To do so, Lenchner developed a sequence of problems that offered just enough of a challenge to stimulate students and help them attain confidence and competence in math.

“George got kids to say, ‘Give me the next problem!’ That’s a great gift,” Rubillo said.

Steven Leinwand, who was a math teacher and director of mathematics for Connecticut public schools for 22 years, was a calculus student of Lenchner’s in the mid-1960s. He now studies math education as a principal analyst for the Washington, D.C.-based American Institutes for Research.

“George was responsible for instilling in me a love of mathematics and mathematics teaching,” Leinwand said. “His gift was he communicated both his love of the beauty of mathematics and the practicality of mathematics.
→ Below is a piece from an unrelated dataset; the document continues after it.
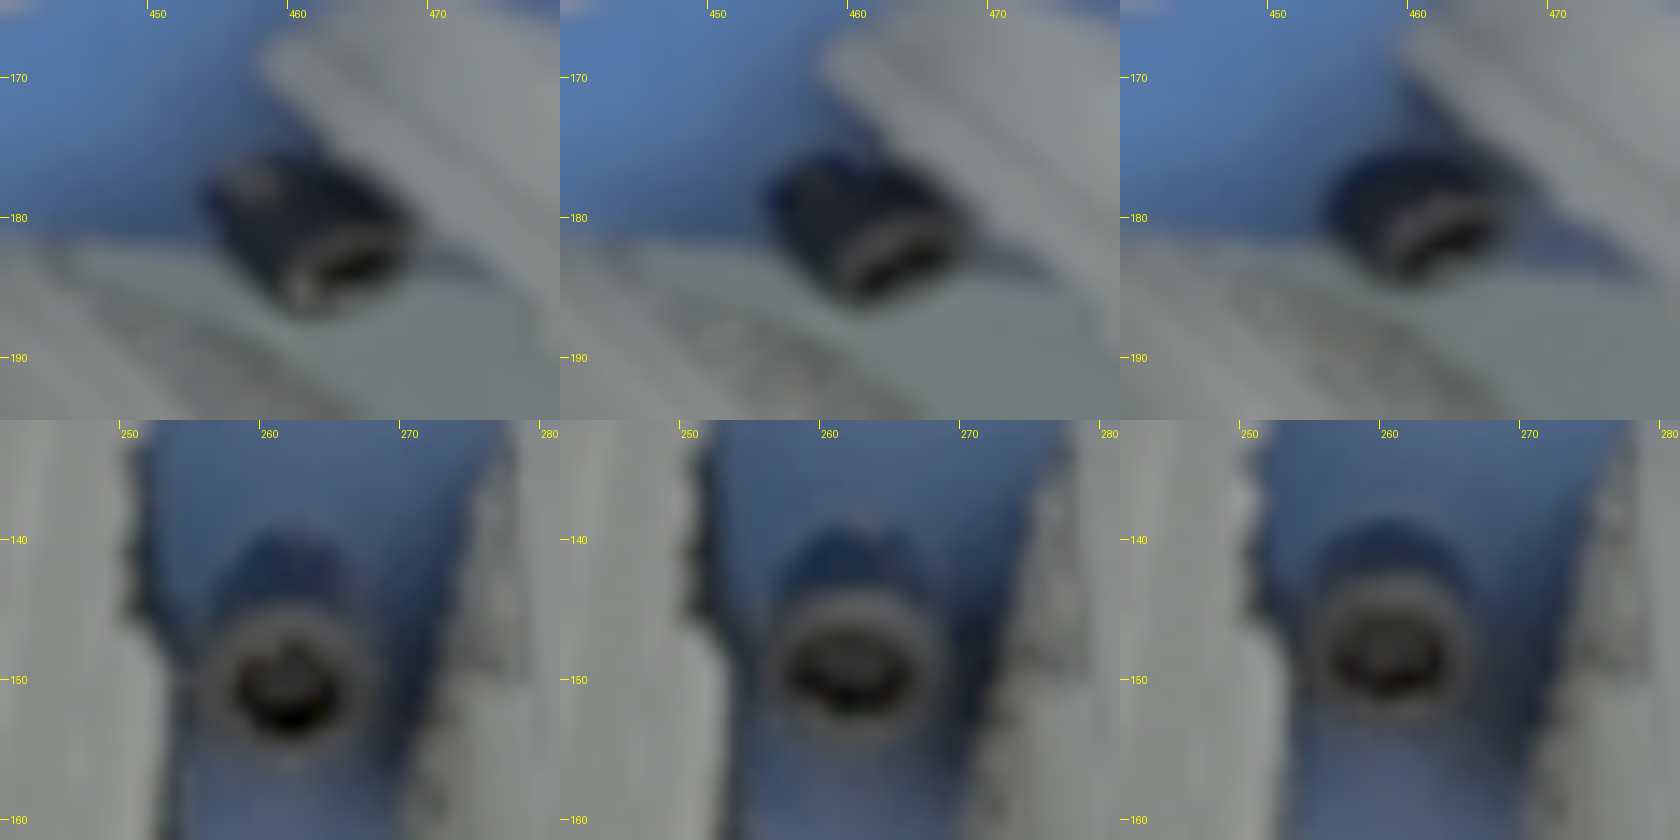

He had his head in the sky and his feet on the ground.”

Lenchner was born in Hartford, Conn., but moved to New York City as a child. He was a member of a championship math team in high school and studied classical piano, but gave up thoughts of a professional concert career to attend City College of New York from 1936 to 1939.

A weapons instructor and company commander in the 29th Ranger Battalion of the Army’s 116th Infantry Division, he was severely injured while leading his company in the second-wave landing on Omaha Beach on D-day, the June 6, 1944, Allied invasion of Nazi-held France. He spent a year recovering in British and American hospitals and was awarded the Purple Heart and Bronze Star.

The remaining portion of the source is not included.